Поэзия русских символистов была экстенсивной, хищнической: они, то есть Бальмонт, Брюсов, Андрей Белый, открывали новые области для себя, опустошали их и, подобно конквистадорам, стремились дальше. Поэзия Блока от начала до конца, от «Стихов о прекрасной Даме» до «Двенадцати» включительно, была интенсивной, культурно-созидательной. Тематическое развитие поэзии Блока шло от культа к культу. От «Незнакомки» и «Прекрасной Дамы», через «Балаганчик» и «Снежную Маску» к России и русской культуре и далее к революции как высшему музыкальному напряжению и катастрофической сущности культуры. Душевный строй поэта располагает к катастрофе. Культ же и культура предполагают скрытый и защищенный источник энергии, равномерное и целесообразное движение: «любовь, которая движет солнцем и остальными светилами». Поэтическая культура возникает из стремления предотвратить катастрофу, поставить ее в зависимость от центрального солнца всей системы, будь то любовь, о которой сказал Дант, или музыка, к которой в конце концов пришел Блок.

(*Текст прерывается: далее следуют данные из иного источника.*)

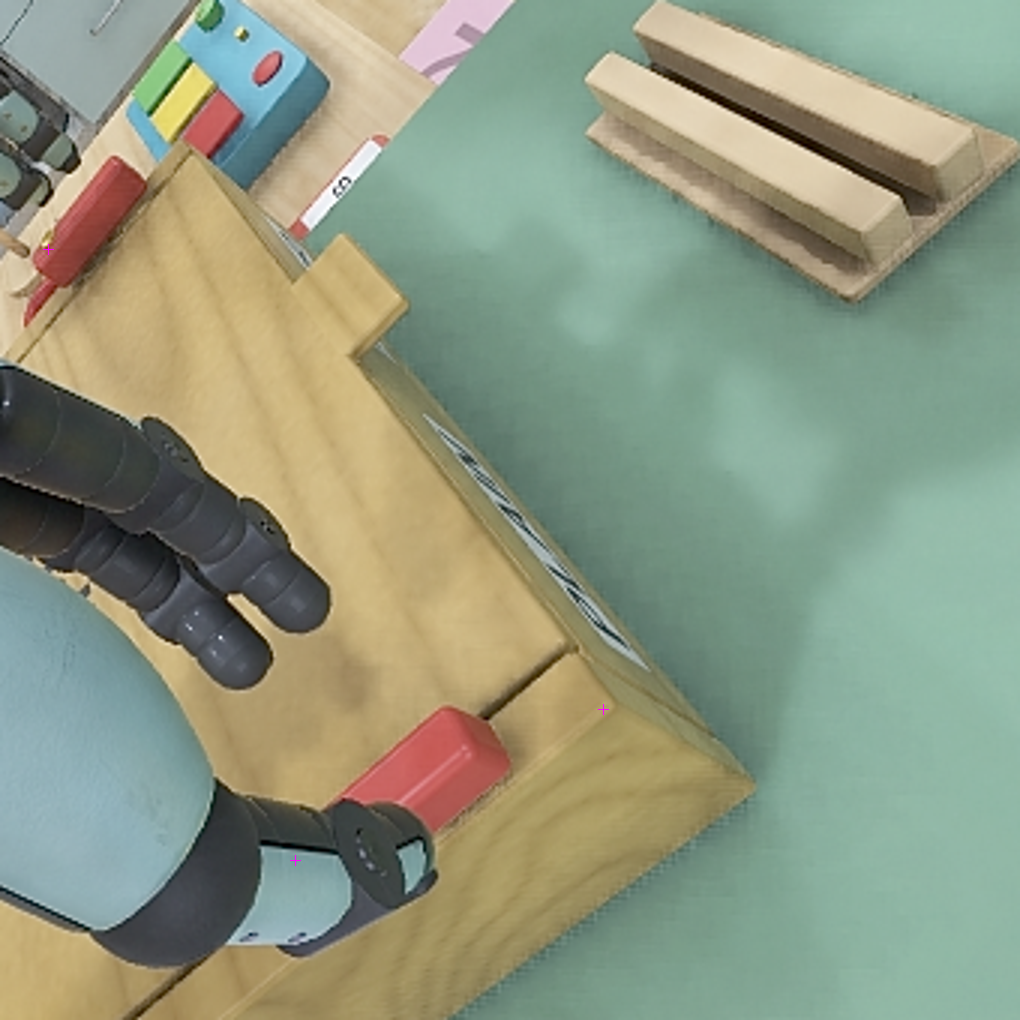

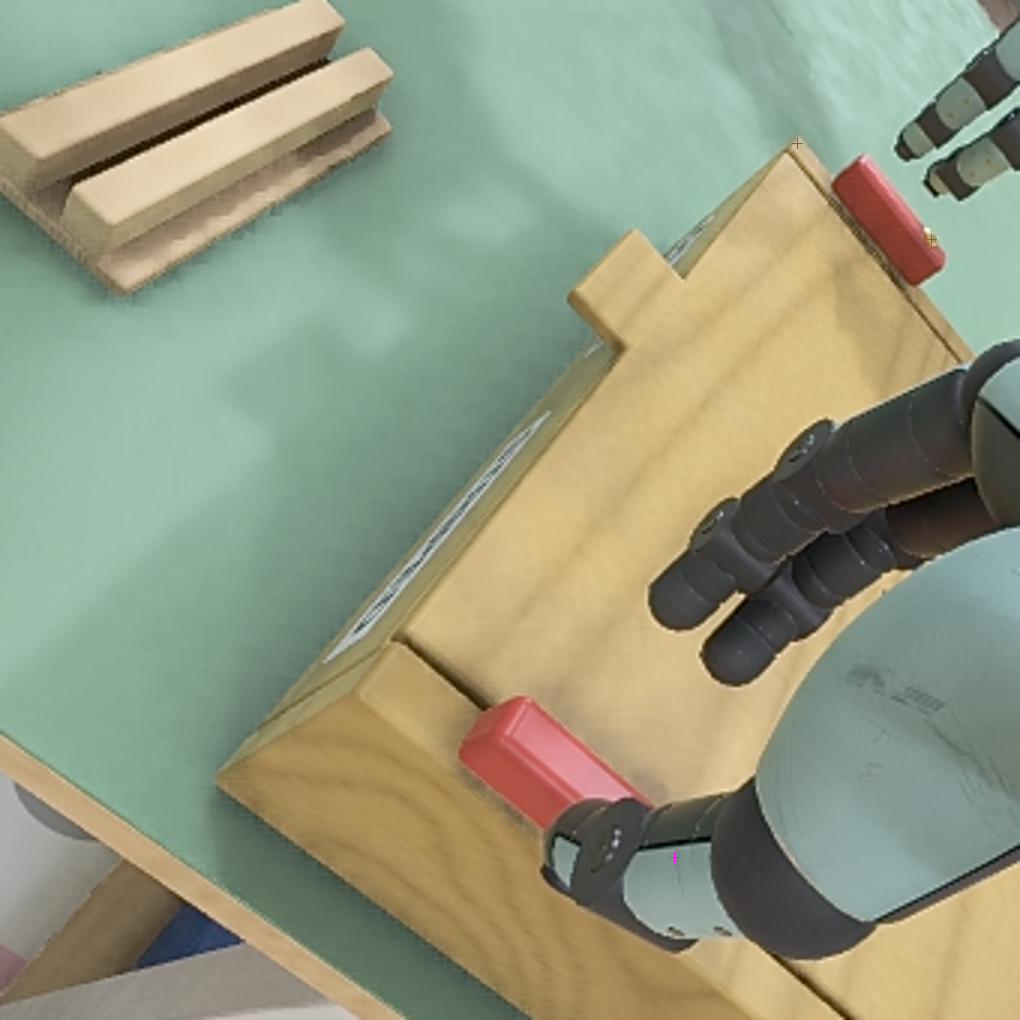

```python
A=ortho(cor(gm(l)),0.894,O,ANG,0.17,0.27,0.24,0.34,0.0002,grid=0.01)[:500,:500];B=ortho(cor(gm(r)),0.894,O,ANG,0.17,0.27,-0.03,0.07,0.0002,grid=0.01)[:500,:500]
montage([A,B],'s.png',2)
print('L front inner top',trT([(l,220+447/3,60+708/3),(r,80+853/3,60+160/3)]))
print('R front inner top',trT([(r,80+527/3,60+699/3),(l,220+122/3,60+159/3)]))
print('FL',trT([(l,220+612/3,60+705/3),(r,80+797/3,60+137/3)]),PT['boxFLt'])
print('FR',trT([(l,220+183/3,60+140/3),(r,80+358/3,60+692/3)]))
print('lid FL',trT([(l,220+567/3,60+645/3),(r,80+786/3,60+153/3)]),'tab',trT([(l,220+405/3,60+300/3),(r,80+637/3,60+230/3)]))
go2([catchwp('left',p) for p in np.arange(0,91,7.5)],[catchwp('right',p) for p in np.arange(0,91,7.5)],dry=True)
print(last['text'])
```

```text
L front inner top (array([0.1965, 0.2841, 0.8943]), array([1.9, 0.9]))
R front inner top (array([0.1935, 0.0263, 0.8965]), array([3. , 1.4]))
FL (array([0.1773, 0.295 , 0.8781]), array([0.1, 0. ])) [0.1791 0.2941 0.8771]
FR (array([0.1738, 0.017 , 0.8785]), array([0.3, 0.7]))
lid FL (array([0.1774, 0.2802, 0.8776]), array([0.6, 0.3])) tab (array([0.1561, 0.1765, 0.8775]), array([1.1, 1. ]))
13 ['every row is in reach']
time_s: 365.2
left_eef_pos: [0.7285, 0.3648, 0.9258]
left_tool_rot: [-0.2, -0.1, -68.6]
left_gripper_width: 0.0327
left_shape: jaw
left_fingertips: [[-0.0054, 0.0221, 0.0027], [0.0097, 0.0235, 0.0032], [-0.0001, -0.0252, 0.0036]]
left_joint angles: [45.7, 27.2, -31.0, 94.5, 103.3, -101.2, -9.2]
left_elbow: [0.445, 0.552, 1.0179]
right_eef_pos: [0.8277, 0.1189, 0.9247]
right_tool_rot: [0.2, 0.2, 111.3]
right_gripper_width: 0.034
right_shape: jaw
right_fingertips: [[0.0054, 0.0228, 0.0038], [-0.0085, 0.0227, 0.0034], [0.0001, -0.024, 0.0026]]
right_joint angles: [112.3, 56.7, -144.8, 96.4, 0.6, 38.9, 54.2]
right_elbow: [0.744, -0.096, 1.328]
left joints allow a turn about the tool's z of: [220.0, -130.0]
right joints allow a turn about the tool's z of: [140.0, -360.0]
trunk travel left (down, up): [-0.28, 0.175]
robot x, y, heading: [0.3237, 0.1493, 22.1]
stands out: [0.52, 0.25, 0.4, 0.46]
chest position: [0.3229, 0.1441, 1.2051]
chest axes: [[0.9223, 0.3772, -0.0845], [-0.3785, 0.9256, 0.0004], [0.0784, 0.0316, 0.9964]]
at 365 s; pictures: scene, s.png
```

О Блоке можно сказать — поэт Незнакомки и русской культуры; разумеется, нелепо предполагать, что Незнакомка и Прекрасная Дама — символы русской культуры, но одна и та же потребность культа, то есть целесообразного разряда поэтической энергии, руководила его тематическим творчеством и нашла свое высшее удовлетворение в служении русской культуре и революции.
Заметки о Шенье
Восемнадцатый век похож на озеро с высохшим дном: ни глубины, ни влаги — всё подводное оказалось на поверхности. Людям самим было страшно от прозрачности и пустоты понятий. La Verité, la Liberté, la Nature, la Déité[12], особенно la Vertu[13], вызывают почти обморочное головокружение мысли, как прозрачные, пустые омуты. Этот век, который вынужден был ходить по морскому дну идей, как по паркету, — обернулся веком морали по преимуществу. Самым тривиальным нравственным истинам изумлялись, как редким морским раковинам. Человеческая мысль задыхалась от обилья непреложных истин и, однако, не находила себе покою. Так как, очевидно, все они оказывались недостаточно действенными, приходилось без устали повторять их.

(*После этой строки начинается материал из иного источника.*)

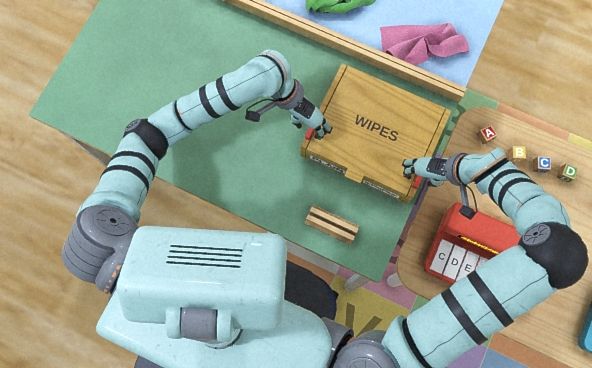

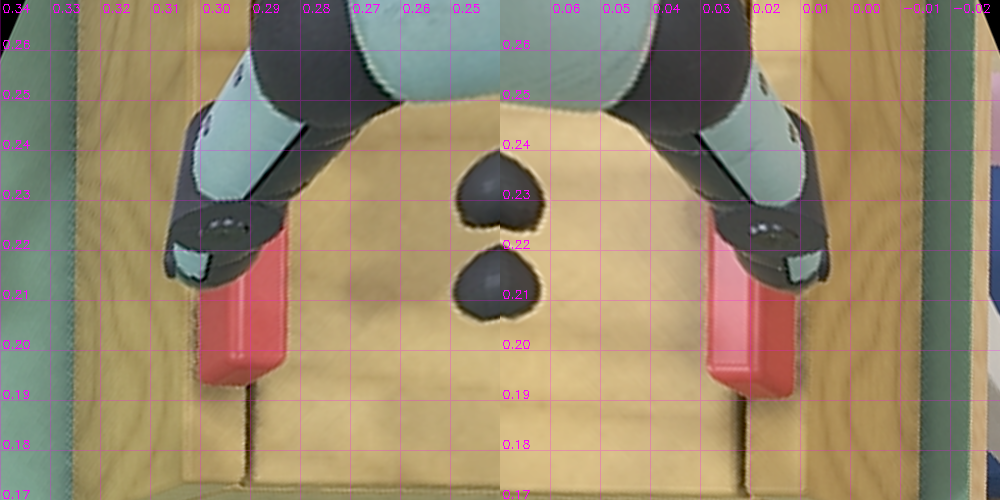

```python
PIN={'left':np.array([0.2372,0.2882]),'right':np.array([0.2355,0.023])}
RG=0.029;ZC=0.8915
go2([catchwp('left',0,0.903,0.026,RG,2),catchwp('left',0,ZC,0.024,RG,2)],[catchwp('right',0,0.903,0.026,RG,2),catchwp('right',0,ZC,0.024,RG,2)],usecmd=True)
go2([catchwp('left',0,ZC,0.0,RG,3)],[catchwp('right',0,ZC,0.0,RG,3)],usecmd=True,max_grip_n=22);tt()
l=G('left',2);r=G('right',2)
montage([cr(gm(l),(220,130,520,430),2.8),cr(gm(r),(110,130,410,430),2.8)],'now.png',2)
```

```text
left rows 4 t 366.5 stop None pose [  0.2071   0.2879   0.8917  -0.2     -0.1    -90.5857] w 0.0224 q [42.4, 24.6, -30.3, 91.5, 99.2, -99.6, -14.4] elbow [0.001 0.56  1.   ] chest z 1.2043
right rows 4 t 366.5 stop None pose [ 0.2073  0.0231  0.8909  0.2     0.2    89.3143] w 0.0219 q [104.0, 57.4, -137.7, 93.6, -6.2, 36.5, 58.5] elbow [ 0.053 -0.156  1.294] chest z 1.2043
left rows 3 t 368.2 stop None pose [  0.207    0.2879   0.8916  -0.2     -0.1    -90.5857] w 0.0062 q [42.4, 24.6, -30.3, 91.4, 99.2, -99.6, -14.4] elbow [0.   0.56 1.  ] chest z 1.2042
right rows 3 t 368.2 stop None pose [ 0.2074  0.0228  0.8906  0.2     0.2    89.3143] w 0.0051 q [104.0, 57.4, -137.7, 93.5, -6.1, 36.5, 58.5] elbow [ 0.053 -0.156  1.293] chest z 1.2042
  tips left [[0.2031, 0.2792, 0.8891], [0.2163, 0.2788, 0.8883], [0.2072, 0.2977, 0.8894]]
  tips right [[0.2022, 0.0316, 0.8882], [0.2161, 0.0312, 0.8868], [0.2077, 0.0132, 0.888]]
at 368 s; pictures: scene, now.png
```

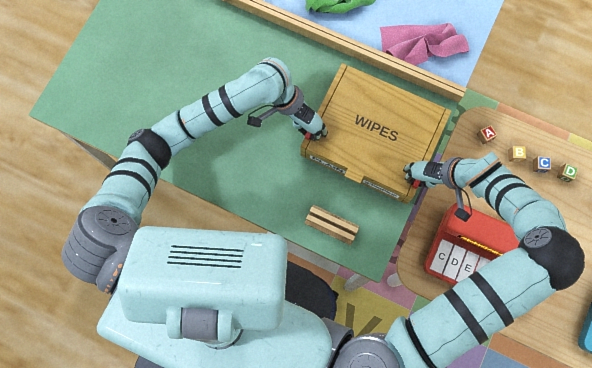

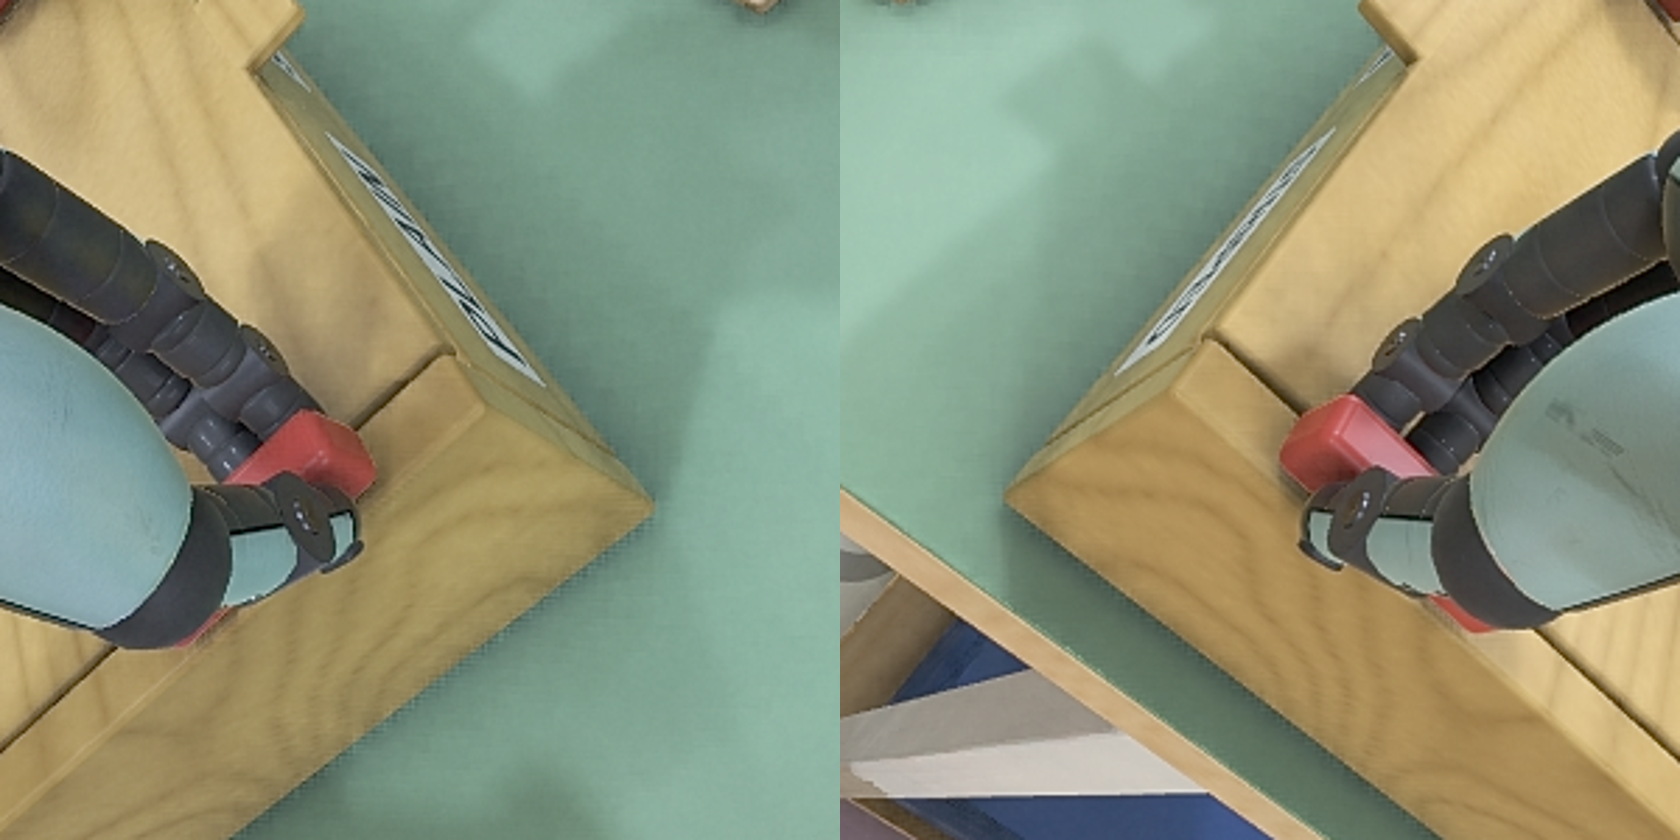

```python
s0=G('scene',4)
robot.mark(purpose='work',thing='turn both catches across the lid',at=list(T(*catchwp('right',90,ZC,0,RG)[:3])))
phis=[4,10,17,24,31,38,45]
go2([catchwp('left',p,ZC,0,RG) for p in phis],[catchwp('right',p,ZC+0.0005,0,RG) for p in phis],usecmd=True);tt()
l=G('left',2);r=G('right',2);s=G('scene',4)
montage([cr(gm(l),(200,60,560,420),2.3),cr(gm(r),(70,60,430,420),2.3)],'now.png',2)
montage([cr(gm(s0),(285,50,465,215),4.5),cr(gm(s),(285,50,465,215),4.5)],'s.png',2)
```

Великие принципы восемнадцатого века всё время в движении, в какой-то механической тревоге, как буддийская молитвенная мельница. Вот тому пример: античная мысль понимала добро как благо или благополучие; здесь еще не было внутренней пустоты гедонизма. Добро, благополучье, здоровье были слиты в одно представленье, как полновесный и однородный золотой шар. Внутри этого понятья не было пустоты. Вот этот-то сплошной, отнюдь не императивный и отнюдь не гедонистический характер античной морали позволяет даже усумниться в нравственной природе этого сознанья: уж не просто ли это гигиена, то есть профилактика душевного здоровья?

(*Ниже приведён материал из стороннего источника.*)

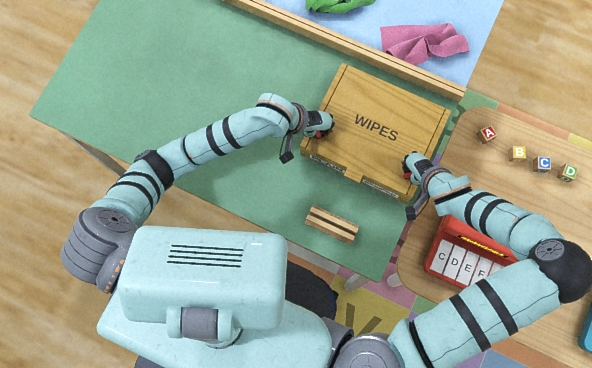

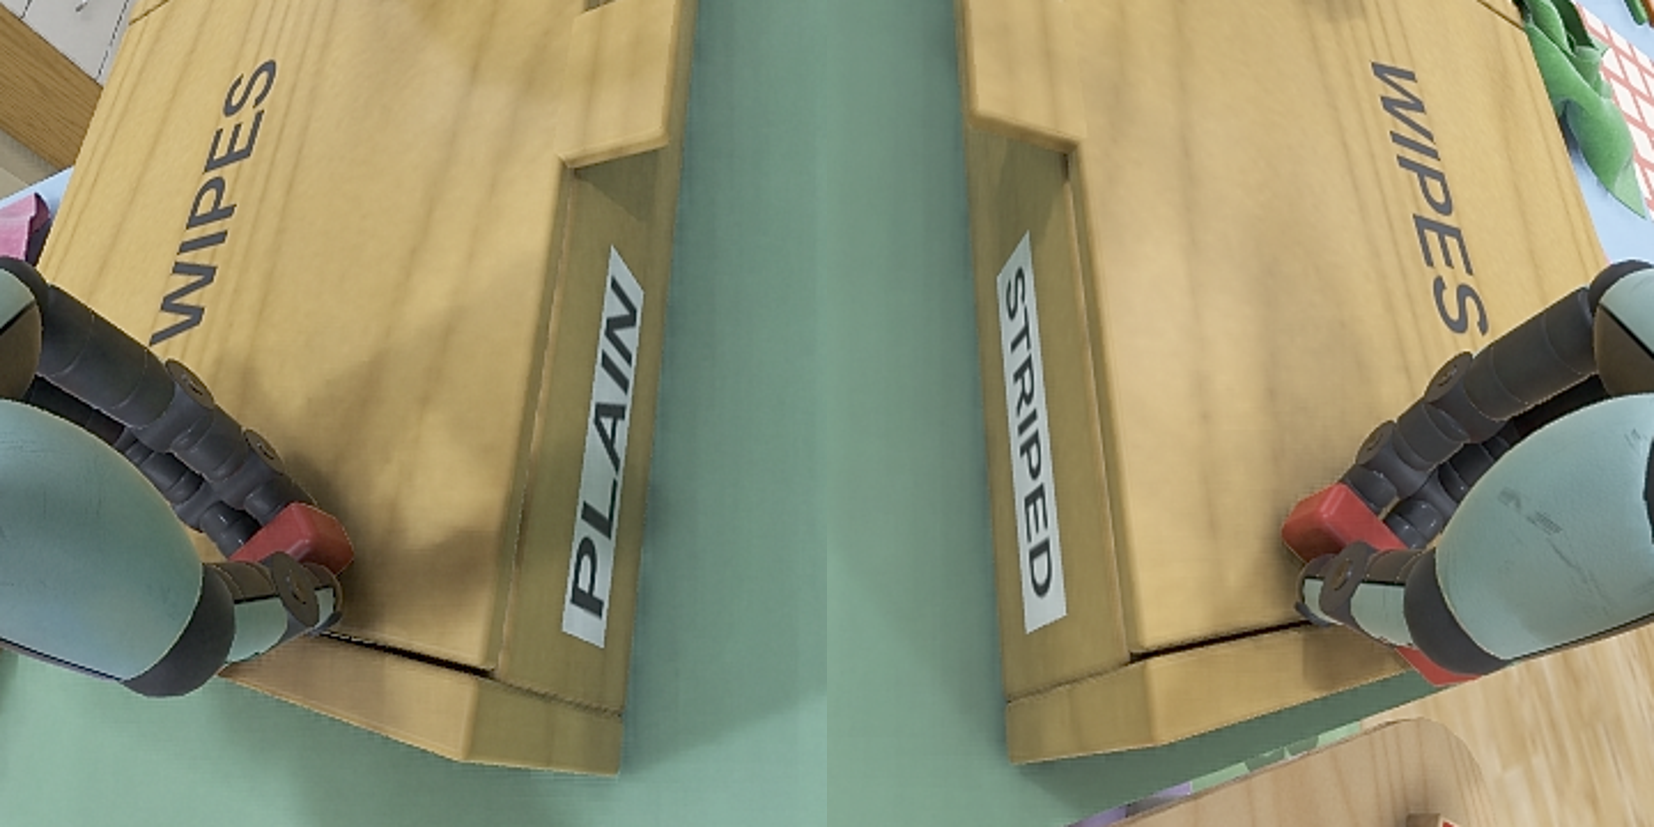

Восемнадцатый век утратил прямую связь с нравственным сознаньем античного мира. Золотой сплошной шар уже не звучал сам по себе. Из него извлекали звуки исхищренными приемами, соображеньями о пользе приятного и о приятности полезного. Опустошенное сознанье никак не могло выкормить идею долга, и она явилась в образе «la Vertu romaine», более подходящей для поддержания равновесия плохих трагедий, чем для управления душевной жизнью человека. Да, связь с античностью подлинной для восемнадцатого века была потеряна, и гораздо сильнее была связь с омертвевшими формами схоластической казуистики, так что век Разума является прямым наследником схоластики со своим рационализмом, аллегорическим мышлением, персонификацией идей, совершенно во вкусе старофранцузской поэтики. У средневековья была своя душа и было подлинное знанье античности, и не только по грамотности, но и по любовному воспроизведенью классического мира оно оставляет далеко позади век Просвещенья. Музам было невесело около Разума, они скучали с ним, хотя и неохотно в этом сознавались. Всё живое и здоровое уходило в безделушки, потому что за ними был меньший присмотр, а дитя с семью няньками — трагедия — выродилась в пышный пустоцвет, именно потому, что над ее колыбелью склонялись и заботливо ее нянчили «великие принципы». Младшие виды поэзии, счастливо избежавшие этой убийственной опеки, переживут старших, захиревших под ее рукой.
Поэтический путь Шенье — это уход, почти бегство от «великих принципов» к живой воде поэзии, совсем не к античному, а к вполне современному миропониманию.
В поэзии Шенье чудится религиозное и, может быть, детски-наивное предчувствие девятнадцатого века.